一切尘埃落定。
在血腥浩大的祭祀屠戮过后,大夏这个庞大的国家机器终于开始围绕着镇天之塔全速运转起来。
大夏九州之地,哀声遍野、民不聊生的怨气也慢慢升腾起来,向天道最终运转的气数而去。
最开始时,大夏王庭就颁布了一条条律令。这些律令就像游走奔腾的洪荒毒蛇,短短的十数天,从最东方的青州到最西方的雍州,跨过数十万里的广袤疆域。
九州大地上,一股股让人惶恐悚然的风气骤然刮起。到处都是秘密失踪的中年青年,随着失踪人口的不断增加,传闻也渐渐变得更加离谱。从最初的鬼神作怪,到大夏官员化为厉鬼,最终停留在流传出去的天道运转、大夏当灭。
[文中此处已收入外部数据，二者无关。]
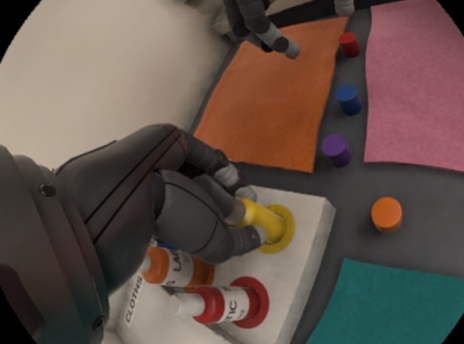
随后履癸大怒,一次大规模的清缴整肃行动雷霆展开。命大夏王庭军尉夏侯截,令百万大军从九州各处作乱之地碾压而过。所过之处,血流百里,无数百姓直接被投入监狱,或是直接被送入都广成为奴隶。一时间,这些传闻都消失的干干净净,却是只能再次增长了万民的怨念。
然而,这才是大夏历史碾轮的开始。在大清缴过后,失踪事件依然在不断发生,九州百姓更是突然发现,他们头上的赋税和劳役竟繁重了许多。
随着镇天之塔的进度,九州大地之上,万千百姓发现,大夏官吏每次扫过竟是要求他们将田地里收获的粮食上缴六成。这一数字让无数百姓心中骇然,只得去开辟大量的荒地。
风烟四起,一片狼藉。他们到处焚烧山林,只为开辟出一块能够种植粮食的农田。然而,这些新开辟的农田,却因为劳役的增加和人口无故的失踪变得如此无力。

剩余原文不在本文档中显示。